Performance-enhancers?

You rely on them, too

Ken Griffey Jr. belts his 600th home run, and people wonder whether he was the one clean slugger in baseball's steroid era.

Big Brown wins the first two legs of the Triple Crown, and people wonder how much he benefited from his monthly injection of Winstrol.

Terrell Owens gets NFL probation for missing a drug test, and people wonder whether he knew he was going to flunk it.

Every week, doubt is cast on another sporting achievement, and I wonder why we continue the charade of outrage.

Let me be clear: Using performance-enhancing drugs to succeed in sports is wrong. It is (or should be soon, for horse racing) against the rules and the law. It sends a horrible message to kids who will do whatever it takes to fulfill their dreams.

But guess what?

We live in a society consumed by performance-enhancing drugs, and that culture isn't going anywhere.

Your kid slams two Red Bulls every day to stay awake during class.

Your overweight neighbor finally gave in to those late-night informercials and started taking Lipozene.

Your single buddy sucks down Muscle Milk and creatine to give him confidence when he approaches a woman at a bar.

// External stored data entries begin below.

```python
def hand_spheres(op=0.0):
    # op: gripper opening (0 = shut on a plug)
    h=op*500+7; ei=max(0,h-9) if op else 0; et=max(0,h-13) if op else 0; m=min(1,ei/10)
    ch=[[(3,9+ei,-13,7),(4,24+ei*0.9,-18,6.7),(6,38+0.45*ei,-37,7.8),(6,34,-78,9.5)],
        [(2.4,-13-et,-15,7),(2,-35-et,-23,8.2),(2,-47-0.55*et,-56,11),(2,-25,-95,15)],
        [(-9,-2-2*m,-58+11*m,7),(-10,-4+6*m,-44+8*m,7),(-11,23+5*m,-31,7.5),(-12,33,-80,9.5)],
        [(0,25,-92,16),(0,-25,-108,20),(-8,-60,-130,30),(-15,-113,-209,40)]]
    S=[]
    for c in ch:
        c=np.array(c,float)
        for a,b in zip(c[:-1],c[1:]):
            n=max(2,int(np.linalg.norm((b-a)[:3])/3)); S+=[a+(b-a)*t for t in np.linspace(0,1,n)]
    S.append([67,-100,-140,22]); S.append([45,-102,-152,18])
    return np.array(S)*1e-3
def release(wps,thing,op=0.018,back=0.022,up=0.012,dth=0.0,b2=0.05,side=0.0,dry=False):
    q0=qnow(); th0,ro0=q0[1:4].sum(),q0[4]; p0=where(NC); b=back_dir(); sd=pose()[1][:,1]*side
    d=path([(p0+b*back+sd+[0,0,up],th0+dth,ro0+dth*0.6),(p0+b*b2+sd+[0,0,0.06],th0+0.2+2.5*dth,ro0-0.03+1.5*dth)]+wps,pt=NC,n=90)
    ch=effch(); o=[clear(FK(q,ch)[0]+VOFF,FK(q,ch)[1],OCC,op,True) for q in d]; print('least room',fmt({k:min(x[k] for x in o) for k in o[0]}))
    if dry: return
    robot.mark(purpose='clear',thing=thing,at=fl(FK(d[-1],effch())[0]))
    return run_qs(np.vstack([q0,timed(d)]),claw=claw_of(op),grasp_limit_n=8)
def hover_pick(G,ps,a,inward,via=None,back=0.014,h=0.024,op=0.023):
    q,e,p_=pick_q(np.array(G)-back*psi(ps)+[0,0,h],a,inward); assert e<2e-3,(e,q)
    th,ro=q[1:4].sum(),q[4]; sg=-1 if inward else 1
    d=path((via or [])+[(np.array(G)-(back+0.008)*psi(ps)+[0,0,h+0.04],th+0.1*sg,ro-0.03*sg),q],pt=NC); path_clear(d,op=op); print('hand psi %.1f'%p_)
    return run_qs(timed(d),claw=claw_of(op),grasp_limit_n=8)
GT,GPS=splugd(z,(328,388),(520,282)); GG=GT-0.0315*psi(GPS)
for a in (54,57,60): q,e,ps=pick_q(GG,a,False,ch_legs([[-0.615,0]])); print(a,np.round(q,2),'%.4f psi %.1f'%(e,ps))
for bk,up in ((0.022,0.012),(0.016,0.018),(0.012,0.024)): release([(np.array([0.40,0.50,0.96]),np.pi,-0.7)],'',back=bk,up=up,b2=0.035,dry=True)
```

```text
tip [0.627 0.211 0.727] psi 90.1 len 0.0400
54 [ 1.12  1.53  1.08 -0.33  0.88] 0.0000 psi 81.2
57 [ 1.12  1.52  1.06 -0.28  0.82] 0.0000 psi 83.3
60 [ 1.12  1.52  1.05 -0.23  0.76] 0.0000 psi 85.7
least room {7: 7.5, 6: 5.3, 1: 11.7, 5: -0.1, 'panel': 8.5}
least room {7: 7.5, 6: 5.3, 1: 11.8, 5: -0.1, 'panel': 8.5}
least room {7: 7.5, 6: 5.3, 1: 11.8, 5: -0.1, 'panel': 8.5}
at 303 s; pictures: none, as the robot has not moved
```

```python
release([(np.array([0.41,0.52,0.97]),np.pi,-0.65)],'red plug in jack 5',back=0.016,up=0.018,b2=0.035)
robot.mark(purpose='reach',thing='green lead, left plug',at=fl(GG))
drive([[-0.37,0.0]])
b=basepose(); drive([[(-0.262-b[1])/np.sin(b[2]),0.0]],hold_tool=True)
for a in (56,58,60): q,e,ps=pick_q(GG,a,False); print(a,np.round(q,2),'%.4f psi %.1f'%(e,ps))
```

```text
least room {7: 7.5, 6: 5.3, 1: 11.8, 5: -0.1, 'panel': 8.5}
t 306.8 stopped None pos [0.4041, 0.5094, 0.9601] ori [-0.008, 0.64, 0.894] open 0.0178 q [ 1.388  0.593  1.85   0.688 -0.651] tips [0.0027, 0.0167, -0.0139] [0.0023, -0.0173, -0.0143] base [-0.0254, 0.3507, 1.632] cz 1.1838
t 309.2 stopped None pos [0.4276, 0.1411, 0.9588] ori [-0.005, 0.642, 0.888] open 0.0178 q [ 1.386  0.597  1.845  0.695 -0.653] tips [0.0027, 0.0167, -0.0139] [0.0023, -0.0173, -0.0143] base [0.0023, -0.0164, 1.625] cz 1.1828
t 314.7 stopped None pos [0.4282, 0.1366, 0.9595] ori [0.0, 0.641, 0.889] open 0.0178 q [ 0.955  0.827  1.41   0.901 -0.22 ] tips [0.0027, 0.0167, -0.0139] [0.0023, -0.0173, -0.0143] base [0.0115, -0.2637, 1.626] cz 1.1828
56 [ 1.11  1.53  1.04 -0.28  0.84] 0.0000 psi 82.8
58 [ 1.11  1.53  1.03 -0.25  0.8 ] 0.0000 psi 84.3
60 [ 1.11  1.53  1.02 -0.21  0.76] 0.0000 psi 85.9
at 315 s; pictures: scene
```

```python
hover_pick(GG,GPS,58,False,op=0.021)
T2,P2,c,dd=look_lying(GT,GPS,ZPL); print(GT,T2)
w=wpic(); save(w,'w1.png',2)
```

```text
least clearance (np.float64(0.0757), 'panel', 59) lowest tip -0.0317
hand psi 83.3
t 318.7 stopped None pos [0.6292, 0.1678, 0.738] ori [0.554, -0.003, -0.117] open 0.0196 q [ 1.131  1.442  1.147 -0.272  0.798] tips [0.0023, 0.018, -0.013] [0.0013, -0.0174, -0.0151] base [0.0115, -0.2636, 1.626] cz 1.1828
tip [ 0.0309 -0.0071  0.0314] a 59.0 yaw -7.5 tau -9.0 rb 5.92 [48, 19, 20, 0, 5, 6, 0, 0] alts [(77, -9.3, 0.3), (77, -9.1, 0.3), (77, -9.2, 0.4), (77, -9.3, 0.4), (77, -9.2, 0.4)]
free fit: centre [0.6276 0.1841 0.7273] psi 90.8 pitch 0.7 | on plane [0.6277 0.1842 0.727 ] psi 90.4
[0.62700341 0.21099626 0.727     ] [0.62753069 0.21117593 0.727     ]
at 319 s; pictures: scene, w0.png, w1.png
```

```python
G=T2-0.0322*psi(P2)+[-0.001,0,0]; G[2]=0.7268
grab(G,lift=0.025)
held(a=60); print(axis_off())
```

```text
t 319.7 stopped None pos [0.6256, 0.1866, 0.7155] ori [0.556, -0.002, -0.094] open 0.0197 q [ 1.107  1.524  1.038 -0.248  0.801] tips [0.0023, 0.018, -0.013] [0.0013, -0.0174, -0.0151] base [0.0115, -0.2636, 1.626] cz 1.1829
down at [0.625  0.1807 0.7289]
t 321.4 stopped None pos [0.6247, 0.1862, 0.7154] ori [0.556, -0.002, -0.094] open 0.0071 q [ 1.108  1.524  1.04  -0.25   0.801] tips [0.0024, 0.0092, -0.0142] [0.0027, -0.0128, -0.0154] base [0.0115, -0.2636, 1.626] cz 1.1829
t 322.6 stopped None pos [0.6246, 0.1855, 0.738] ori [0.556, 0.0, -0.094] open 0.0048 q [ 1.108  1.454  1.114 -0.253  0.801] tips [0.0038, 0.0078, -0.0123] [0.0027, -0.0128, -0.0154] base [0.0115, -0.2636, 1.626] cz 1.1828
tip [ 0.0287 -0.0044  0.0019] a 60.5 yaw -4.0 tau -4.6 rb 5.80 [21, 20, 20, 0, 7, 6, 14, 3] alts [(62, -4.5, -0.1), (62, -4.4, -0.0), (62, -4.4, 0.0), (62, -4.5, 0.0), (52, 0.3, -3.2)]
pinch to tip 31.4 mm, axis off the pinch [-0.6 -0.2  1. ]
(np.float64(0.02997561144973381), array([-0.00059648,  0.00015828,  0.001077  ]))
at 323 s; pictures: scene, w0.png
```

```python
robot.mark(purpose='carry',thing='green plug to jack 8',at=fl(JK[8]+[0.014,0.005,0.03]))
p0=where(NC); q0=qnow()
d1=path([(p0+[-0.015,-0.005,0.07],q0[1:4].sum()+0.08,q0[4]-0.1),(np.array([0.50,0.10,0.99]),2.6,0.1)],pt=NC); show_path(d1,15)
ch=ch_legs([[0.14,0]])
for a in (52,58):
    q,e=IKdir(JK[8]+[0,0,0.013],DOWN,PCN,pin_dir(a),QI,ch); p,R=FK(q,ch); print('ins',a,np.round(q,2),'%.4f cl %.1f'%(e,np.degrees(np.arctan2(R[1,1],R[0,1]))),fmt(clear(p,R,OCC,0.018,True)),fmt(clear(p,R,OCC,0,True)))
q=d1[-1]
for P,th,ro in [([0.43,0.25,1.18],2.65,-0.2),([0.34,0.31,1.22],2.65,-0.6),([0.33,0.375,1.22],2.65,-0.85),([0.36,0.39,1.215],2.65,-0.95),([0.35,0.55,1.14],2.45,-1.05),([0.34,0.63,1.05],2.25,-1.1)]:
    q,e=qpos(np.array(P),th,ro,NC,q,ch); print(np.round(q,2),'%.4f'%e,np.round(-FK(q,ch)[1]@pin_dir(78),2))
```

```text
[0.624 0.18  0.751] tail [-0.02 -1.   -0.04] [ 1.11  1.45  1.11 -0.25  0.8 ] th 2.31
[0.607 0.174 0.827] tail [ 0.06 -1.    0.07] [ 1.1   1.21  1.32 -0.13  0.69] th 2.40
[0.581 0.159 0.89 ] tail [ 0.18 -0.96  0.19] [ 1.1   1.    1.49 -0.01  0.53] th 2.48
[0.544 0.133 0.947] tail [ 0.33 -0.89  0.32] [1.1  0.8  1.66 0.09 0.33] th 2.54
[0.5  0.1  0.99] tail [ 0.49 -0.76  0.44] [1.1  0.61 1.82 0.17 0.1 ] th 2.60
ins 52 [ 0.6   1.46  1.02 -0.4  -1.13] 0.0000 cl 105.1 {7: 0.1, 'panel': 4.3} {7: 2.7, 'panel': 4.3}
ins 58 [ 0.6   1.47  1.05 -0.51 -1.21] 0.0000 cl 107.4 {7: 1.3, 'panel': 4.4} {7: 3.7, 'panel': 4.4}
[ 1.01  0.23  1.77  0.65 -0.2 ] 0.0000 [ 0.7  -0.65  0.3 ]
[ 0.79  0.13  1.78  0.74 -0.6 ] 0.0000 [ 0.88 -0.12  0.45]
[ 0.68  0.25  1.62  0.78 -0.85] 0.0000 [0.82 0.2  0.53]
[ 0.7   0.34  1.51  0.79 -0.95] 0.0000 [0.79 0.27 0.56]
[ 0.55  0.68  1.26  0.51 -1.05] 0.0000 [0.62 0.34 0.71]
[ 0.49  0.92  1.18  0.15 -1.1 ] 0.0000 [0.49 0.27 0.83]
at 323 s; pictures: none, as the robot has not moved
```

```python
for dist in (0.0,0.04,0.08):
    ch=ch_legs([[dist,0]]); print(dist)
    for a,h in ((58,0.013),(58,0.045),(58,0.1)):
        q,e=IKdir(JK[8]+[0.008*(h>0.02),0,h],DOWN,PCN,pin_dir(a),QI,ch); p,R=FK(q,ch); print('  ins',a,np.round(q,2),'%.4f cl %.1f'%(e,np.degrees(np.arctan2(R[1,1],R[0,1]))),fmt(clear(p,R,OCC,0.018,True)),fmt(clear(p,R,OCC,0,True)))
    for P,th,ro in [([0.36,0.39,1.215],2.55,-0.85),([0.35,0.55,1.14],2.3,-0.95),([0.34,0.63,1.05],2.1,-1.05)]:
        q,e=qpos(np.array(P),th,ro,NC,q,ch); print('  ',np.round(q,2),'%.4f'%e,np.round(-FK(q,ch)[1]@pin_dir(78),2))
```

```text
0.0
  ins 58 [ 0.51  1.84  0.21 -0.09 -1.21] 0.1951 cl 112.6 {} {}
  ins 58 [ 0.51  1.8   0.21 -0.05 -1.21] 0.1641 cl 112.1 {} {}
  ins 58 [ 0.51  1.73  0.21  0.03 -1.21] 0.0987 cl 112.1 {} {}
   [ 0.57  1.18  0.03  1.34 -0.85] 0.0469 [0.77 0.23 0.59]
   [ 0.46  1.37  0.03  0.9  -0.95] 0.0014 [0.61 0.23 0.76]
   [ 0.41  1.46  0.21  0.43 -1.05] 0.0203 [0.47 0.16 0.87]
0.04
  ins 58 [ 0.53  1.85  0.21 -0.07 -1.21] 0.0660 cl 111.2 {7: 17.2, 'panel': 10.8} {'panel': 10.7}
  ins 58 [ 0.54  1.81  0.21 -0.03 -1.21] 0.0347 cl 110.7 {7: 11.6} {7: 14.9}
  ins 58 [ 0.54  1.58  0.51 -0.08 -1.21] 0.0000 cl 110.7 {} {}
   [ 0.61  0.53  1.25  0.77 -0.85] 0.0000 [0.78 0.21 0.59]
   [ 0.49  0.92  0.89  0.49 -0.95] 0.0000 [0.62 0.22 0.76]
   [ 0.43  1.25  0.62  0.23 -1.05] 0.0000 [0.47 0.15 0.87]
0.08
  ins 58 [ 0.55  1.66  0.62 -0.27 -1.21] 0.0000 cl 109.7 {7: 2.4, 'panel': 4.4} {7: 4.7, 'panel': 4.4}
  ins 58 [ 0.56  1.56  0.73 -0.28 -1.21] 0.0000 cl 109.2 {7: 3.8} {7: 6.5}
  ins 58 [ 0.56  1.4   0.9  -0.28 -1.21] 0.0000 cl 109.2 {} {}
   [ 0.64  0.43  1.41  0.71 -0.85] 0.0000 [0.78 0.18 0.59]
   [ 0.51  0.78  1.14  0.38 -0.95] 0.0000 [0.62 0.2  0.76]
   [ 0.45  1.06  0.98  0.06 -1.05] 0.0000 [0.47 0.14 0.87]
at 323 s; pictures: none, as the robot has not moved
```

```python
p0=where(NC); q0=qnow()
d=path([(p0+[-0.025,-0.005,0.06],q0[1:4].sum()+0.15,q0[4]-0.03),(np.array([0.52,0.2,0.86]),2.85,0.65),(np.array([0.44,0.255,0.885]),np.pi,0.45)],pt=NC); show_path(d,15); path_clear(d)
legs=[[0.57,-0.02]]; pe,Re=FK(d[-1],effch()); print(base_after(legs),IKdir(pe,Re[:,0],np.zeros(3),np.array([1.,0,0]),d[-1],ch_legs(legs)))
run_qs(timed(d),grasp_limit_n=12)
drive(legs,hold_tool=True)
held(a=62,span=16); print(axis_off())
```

Enhancing performance isn't all about hitting 500-foot homers and running over defenders at the goal line.

In April, New England Patriots offensive lineman Nick Kaczur was busted with unprescribed OxyContin, a painkiller. In a forthcoming memoir, former Carolina Panther Jason Peter admits taking 80 pain and sleeping pills in a day.

You can argue such abuse is performance-diminishing, not performance-enhancing. But that's the way they coped with the pain and pressure of their lives, the same way your secretary pops double doses of Wellbutrin and Effexor to handle taking your orders 40 hours a week.

Caffeine is the most widely used psychoactive drug in the world, and don't tell me you didn't wake up with a cup of coffee this morning. I'm on my third cup as I write this. That's not healthy, but it's better than landing face-first on my keyboard at 3 p.m.

Most of us are on one performance-enhancing drug or another. People will do what's needed to get ahead — or just to keep up.

There's a big difference between legal and illegal, use and abuse, and athletes rightfully are held to a high standard.

But why do we feel the need to act disturbed and offended with each revelation?

The shock value is long gone. Yet, people shake their heads and wonder what's wrong with athletes, as if we're all that much better.

Maybe it's worth taking a moment away from the debate about how our athletes' drugs affect society to think about how our drug society affects athletes.